Спрятав обратно изображение крылатого чудовища, он сухо спросил:
– Удовлетворила вас моя клятва, господин Борк?
– Конечно! – расплылся в улыбке глава Четвертого Семейства. – Прошу прощения, но это было необходимо. Теперь я спокоен.
Олень понимал, что обречен, но из последних сил упрямо цеплялся за жизнь. Инстинкт самосохранения влек его к хорошо знакомому лесному озерцу с крохотным островком посередине. Если бы удалось прыгнуть в воду и доплыть до него…

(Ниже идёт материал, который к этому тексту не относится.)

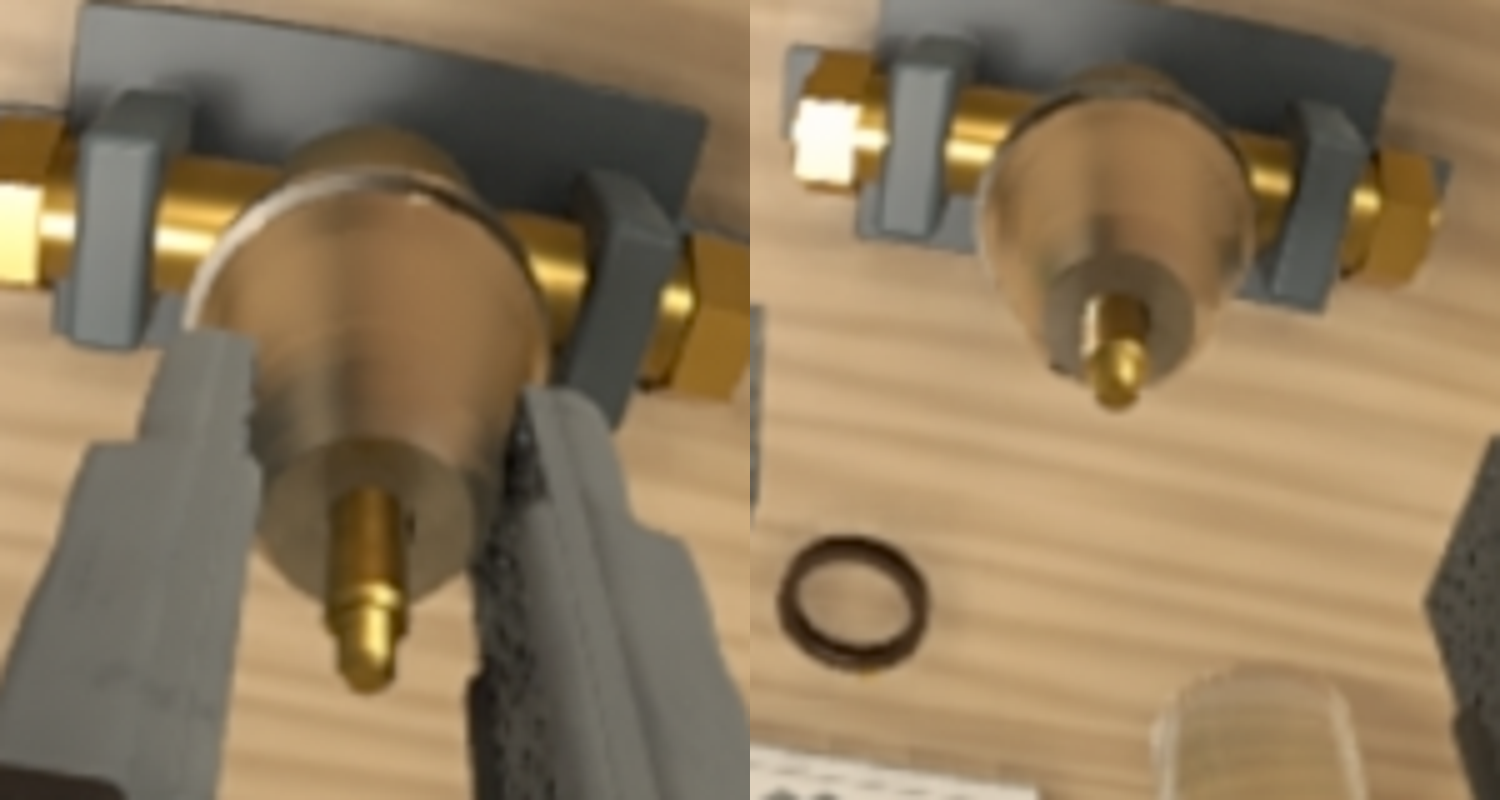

Из пересохшего горла вырывался клокочущий, хриплый сип. Потемневшие от пота бока вздымались и опадали, точно кузнечный мех, с губ слетали хлопья кровавой пены, сердце только чудом еще не лопнуло. Много раз мелькала мысль: все напрасно, лучше упасть в прохладный мох, закрыв глаза, чтобы не видеть ни оскаленных собачьих пастей, ни человека, который нанесет ему последний удар.
Но она сразу же исчезала, и трясущиеся от страшного перенапряжения ноги все еще продолжали нести его вперед, к мелькнувшей за деревьями голубой глади озерца. Стая гончих неслась по пятам.